Entah kapan pastinya aku merasakan bahwa tubuh ini tidak baik-baik saja. Selama menempuh pendidikan di Universitas Riau, aku berstatus sebagai anak rantau. Selama di negeri perantauan itulah, aku mengacaukan sistem kerja tubuh yang telah Tuhan ciptakan dengan sempurna. Jangankan makan-makanan bergizi, selain membayar kos bulanan, kiriman uang dari bapak ku habiskan hanya untuk menambah tumpukan buku yang ada di dalam kamar berukuran 2 x 3 m tersebut. Tak jarang dalam sehari lambung malang ini hanya dicekoki dengan semangkok bubur ayam bersama 1 buah  bakwan dan 1 buah tempe goreng.

Anehnya, hingga malam tiba aku masih tidak merasa lapar sehingga aku pikir ini baik-baik saja. Lambat laun, tubuh ini mulai menunjukkan kemurkaannya bermula dari kepala yang mulai pusing, mata berkunang-kunang dan terasa seperti melayang-layang.

Advertisement

Pernah suatu ketika, aku tiba-tiba terjatuh dengan keringat dingin dan jantung berdebar-debar, namun beberapa menit kemudian semua rasa tersebut menghilang. Meski bingung, aku tidak terlalu memusingkan hal tersebut dan mengabaikannya serta kembali menjalani aktifitas sebelumnya tanpa rasa ingin tahu yang lebih. Beberapa bulan kemudian, aku kembali merasakan hal yang sama namun dengan intensitas yang lebih kuat dan gejala tambahan lainnya seperti perut yang terasa sangat mual dan muntah secara terus menerus hingga tidak ada lagi yang bisa dikeluarkan.

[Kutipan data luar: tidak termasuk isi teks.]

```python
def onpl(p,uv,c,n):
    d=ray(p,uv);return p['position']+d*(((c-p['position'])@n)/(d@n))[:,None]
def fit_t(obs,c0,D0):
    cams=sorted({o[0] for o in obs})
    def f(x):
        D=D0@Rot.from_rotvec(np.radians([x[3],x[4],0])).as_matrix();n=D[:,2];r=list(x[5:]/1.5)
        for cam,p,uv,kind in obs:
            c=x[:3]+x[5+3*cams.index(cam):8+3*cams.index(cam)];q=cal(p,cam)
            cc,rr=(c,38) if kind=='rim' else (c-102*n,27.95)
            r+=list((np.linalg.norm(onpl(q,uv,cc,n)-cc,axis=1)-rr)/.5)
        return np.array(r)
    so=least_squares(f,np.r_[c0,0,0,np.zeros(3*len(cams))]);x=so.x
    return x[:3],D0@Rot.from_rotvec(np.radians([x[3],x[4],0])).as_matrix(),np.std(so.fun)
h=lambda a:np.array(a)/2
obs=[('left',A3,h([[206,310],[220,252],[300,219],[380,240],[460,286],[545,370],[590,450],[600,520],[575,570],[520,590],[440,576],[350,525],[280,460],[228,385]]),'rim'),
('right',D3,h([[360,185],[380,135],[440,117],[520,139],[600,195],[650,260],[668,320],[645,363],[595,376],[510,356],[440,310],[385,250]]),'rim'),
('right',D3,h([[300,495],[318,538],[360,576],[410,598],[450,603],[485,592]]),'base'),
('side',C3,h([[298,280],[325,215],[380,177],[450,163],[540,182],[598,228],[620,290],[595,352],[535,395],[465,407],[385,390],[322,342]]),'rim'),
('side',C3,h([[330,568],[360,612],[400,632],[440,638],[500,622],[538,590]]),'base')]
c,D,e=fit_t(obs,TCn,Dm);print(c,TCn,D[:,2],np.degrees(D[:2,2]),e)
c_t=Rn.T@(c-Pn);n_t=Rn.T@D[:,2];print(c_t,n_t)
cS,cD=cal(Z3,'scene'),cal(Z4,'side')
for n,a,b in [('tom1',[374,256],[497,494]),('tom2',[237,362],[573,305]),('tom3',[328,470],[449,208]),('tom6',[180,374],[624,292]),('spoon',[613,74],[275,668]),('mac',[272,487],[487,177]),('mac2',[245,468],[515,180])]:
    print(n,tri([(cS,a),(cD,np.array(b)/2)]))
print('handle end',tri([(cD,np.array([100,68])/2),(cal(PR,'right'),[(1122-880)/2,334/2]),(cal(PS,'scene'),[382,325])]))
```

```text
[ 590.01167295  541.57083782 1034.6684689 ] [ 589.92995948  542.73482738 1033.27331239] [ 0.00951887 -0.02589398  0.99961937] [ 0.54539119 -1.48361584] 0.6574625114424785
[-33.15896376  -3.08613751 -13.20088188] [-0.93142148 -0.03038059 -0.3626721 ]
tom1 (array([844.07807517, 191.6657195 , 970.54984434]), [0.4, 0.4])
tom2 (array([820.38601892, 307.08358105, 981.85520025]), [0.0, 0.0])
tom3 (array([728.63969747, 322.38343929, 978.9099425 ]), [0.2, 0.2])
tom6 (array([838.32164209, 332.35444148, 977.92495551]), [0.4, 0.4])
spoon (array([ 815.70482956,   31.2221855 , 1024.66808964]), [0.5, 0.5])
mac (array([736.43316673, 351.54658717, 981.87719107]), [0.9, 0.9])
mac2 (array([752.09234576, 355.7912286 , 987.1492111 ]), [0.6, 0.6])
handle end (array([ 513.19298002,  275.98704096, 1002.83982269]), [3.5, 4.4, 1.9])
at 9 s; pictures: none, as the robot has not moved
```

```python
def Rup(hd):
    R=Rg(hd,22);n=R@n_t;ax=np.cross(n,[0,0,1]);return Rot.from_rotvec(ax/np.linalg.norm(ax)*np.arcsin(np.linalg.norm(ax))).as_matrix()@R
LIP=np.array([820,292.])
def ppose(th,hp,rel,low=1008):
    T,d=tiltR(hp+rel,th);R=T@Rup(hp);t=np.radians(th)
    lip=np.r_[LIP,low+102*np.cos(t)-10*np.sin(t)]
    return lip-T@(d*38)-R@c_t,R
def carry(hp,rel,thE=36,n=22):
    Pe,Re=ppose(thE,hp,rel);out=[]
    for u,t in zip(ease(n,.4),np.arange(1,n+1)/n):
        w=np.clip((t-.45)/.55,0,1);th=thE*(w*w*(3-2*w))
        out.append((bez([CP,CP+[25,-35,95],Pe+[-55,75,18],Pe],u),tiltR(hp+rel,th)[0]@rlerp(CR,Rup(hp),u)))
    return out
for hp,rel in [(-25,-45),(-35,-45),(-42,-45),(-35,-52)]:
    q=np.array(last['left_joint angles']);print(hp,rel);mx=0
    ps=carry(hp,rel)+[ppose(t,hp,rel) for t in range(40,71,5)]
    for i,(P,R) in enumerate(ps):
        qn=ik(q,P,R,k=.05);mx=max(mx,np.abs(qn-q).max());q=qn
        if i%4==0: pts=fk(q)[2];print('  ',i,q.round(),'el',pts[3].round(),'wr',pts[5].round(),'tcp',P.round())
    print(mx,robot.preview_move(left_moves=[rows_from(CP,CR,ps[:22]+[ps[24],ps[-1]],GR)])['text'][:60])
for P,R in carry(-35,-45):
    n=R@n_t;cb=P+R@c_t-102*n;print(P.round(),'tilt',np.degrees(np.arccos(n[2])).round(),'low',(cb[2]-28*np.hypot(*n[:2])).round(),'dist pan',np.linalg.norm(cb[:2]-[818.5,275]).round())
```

Beberapa bulan berikutnya aku mulai merasakan gejala aneh lainnya yakni kepala yang teramat sakit namun hanya disatu sisi saja. Selain itu, mata ini juga terasa sangat sensitif terhadap cahaya dan suara. Dengan berbagai gejala-gejala aneh tersebut, aku mulai mencari-cari informasi di internet terkait apa yang sebenarnya terjadi pada tubuh ringkih ku ini. Dari hasil yang kubaca….. “ahh, cuma anemia rupanya” batin ku. 

Tanpa terasa 2 tahun sudah aku menjalani pola hidup yang makin memburuk. Dengan aktifitas kuliah yang padat, jangankan minum vitamin atau tablet tambah darah, untuk makan saja aku lakukan seadanya dan seingatnya saja. Menjelang sidang skripsi, tubuh dan otak terkuras maksimal namun masih tidak diiringi oleh asupan nutrisi yang baik dan istirahat yang cukup. Alhasil, seminggu menjelang sidang skripsi berlangsung, kepala ini tiba-tiba merasakan sakit yang amat sangat hebat, kemudian berputar-putar dan pada akhirnya tubuhku ambruk.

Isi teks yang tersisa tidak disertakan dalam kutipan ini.